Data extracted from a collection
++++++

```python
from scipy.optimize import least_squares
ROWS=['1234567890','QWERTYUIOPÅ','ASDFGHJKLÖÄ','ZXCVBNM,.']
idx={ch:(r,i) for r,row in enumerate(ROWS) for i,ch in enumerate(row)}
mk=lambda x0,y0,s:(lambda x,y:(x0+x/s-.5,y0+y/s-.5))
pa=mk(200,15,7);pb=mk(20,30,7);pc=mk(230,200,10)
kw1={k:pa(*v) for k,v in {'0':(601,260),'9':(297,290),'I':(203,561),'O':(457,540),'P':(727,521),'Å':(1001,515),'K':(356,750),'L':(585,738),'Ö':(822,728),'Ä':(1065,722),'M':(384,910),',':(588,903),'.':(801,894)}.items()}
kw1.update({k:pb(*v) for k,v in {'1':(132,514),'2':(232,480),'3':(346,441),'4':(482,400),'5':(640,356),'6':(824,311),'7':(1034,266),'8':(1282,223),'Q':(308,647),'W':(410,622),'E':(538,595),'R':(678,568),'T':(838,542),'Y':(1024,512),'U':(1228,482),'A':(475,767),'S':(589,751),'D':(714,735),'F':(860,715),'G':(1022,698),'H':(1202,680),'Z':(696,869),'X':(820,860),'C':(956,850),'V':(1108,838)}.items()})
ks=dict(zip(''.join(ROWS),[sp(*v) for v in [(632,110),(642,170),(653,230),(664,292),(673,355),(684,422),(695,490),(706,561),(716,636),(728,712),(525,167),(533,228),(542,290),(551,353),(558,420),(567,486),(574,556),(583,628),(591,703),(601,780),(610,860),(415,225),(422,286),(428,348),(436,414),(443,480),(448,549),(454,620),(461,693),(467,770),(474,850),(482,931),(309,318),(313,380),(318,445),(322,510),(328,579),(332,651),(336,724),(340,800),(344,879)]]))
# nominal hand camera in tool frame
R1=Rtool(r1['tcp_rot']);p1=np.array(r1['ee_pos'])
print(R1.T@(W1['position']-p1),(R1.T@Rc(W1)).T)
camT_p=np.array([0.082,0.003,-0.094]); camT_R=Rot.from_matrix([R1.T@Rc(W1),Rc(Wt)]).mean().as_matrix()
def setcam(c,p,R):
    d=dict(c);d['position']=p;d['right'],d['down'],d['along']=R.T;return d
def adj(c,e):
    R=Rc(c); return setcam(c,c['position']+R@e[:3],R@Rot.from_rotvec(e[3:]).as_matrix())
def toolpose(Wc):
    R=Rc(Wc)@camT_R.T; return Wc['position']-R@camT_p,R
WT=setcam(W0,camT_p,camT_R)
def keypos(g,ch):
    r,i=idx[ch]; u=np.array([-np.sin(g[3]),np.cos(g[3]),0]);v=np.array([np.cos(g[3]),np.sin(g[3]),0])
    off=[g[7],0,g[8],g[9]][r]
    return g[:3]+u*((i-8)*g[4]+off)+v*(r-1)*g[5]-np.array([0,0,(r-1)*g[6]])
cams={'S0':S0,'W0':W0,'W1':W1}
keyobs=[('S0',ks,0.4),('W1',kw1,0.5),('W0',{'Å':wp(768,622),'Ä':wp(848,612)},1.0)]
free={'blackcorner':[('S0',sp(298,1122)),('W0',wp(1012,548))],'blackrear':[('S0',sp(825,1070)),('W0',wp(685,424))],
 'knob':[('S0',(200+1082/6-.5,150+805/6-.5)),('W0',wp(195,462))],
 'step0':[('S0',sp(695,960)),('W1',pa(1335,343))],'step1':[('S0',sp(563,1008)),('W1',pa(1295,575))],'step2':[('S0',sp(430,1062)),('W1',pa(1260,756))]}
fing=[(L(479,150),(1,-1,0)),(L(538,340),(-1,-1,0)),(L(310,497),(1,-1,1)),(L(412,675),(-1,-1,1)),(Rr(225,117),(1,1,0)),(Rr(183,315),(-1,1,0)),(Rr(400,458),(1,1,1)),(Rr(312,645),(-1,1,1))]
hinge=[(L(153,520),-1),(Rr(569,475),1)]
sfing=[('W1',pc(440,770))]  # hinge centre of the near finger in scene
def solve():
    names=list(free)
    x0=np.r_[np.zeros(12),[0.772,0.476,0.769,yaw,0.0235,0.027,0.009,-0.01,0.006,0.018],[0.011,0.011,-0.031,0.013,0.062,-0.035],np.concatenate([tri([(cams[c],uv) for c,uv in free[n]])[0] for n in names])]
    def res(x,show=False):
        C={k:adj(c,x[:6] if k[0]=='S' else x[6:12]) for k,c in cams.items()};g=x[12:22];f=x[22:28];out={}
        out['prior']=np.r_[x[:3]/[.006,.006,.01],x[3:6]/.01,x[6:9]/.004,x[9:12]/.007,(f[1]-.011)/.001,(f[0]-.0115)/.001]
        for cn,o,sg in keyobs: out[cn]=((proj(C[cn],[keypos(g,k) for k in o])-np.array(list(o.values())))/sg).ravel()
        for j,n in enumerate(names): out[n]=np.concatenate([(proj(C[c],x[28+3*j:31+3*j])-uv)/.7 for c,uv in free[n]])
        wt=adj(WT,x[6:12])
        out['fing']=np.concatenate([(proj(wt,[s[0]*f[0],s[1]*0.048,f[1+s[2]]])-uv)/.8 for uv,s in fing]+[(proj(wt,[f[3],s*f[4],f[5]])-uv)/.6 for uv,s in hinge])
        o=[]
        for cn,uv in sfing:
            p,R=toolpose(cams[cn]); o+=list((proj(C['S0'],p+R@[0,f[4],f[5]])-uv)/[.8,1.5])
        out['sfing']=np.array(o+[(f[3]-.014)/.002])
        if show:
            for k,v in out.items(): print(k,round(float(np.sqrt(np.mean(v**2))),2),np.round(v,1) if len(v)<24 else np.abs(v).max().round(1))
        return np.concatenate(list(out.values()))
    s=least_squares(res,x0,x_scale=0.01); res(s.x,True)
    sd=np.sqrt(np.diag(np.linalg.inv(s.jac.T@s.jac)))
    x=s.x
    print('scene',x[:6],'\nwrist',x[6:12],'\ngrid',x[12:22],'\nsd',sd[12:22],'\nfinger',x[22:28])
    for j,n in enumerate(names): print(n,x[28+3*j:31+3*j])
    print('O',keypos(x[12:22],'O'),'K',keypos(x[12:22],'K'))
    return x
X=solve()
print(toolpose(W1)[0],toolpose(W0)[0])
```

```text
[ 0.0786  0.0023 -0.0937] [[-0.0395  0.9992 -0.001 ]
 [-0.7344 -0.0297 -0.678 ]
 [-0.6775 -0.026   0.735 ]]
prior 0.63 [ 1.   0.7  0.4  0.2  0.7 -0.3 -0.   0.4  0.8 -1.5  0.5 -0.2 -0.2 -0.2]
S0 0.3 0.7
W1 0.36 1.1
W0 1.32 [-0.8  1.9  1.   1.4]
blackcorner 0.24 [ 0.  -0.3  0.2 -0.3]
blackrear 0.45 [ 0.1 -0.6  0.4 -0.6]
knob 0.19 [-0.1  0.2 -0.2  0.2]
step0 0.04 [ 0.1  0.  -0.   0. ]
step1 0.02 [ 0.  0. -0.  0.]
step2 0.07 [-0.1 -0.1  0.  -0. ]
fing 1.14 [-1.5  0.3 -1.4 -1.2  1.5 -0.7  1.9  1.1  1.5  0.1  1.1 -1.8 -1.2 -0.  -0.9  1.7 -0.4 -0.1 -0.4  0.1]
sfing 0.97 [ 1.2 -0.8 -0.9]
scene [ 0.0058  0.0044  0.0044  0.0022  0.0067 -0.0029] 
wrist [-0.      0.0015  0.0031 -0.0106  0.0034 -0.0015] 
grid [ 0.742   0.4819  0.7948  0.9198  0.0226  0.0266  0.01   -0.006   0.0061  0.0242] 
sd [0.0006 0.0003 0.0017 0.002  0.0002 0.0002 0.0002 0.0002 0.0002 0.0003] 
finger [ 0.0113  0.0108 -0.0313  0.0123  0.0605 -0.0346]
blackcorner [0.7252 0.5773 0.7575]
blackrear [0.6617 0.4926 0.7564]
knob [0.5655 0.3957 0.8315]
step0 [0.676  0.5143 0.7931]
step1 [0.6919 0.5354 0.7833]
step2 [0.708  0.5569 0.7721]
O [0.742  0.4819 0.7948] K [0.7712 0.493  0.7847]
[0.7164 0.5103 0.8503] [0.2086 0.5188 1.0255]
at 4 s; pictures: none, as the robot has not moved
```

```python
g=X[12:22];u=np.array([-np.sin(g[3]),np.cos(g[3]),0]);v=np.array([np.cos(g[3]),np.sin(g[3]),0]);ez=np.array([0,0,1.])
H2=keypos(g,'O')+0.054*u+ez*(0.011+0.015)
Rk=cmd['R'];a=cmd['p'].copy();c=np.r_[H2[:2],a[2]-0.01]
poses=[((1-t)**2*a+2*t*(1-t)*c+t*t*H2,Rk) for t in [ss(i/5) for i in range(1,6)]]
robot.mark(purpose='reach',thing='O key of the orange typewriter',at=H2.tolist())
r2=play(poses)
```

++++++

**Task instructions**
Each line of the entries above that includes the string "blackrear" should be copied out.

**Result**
free={'blackcorner':[('S0',sp(298,1122)),('W0',wp(1012,548))],'blackrear':[('S0',sp(825,1070)),('W0',wp(685,424))],
blackrear 0.45 [ 0.1 -0.6  0.4 -0.6]
blackrear [0.6617 0.4926 0.7564]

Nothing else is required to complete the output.